Non il y a autre chose qui m'emplit de mélancolie ce soir. C'est la question du temps qui passe et des choses qu'on ne fait pas ou qu'on n'a pas faites ou dites, et ce qu'il en restera. La présence au bon moment et l'expression des sentiments ne sont pas mon fort. J'ai peur de le regretter un jour. Or il faut vivre pour ne rien regretter, j'en suis persuadé. Parce qu'après la vie, j'en suis persuadé aussi, il n'y a rien, le néant. Il y a bien sûr ceux qu'on laisse, ceux qu'on aime, la famille, les enfants, ceux qu' il faut protéger autant qu'on le peut. Mais il y a aussi la question de la trace personnelle qu'on laissera ou pas.

Si on réfléchit bien, penser à la vie à la mort, c'est un peu s'apitoyer sur soi même. C'est une affaire d'ego encore une fois qui surgit.

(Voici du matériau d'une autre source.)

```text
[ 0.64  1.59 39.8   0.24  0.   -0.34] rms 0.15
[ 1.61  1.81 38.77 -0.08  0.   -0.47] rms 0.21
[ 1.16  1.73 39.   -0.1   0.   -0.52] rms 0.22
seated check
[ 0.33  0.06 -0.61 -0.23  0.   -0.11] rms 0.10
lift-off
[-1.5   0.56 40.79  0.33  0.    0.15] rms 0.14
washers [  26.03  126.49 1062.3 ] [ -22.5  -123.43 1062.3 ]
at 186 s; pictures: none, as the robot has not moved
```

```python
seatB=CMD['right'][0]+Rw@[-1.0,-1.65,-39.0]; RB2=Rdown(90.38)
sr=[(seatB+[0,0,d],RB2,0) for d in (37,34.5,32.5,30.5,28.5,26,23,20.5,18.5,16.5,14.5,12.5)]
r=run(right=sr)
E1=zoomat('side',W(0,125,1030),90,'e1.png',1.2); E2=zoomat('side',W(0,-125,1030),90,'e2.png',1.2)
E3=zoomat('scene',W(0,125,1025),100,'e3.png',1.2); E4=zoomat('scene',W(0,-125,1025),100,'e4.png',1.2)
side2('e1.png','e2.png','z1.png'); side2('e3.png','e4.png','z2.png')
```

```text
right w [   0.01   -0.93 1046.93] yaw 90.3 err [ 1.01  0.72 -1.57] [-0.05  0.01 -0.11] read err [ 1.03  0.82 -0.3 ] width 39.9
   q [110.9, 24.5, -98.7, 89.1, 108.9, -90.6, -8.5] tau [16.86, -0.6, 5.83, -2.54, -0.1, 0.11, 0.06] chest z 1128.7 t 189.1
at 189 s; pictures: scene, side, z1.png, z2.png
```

J'ai entendu ce soir dans une série à la télé une phrase qui m'a frappé. Un père se plaignait : "Que va devenir ce qui appartient à la famille depuis des générations si personne ne reprend le flambeau ?" Préoccupation de riche ? Oui et non. Tout le monde a envie de transmettre, et ainsi de perpétuer un peu de soi. En fait la question devient : qu'ai je envie de transmettre ? Tout n'est pas richesse matérielle, patrimoine, héritage. De toute façon issu d'une famille modeste ce n'est pas un enjeu pour moi. Et j'ai la chance d'avoir un fils qui fait des choses qui me rendent fier de lui.

Il y a fort heureusement aussi les valeurs, les actions et les idées que tous peuvent produire et partager. Et l'écrit pour celà est essentiel. Par exemple on sait qui était le Christ par la Bible, un écrit important sur sa vie et ses actes, et non en raison de ce qu'il possédait. Loin de moi l'idée de me comparer au Christ ou aux apôtres mais si je disparais demain, je me rends compte qu'étrangement ce que j'ai pu apprendre, penser et affirmer, existera encore un peu par ce que j'écris ici. Tant que personne ne fermera ce blog, une empreinte de mon discret passage en ce monde sera là. Le mieux serait d'écrire un livre, des mémoires, mais ce serait bien présomptueux, pas toujours glorieux et pas très intéressant. Cette chronique de mes activités politiques ne constitue qu'un volet de ma vie. Mais c'est je pense mieux ainsi : je n'ai pas envie de publier un journal intime pour satisfaire le besoin de laisser une trace et cela n'aidera en rien ceux qui restent. Mais qu'ils sachent que j'ai pensé à eux comptera peut-être un jour.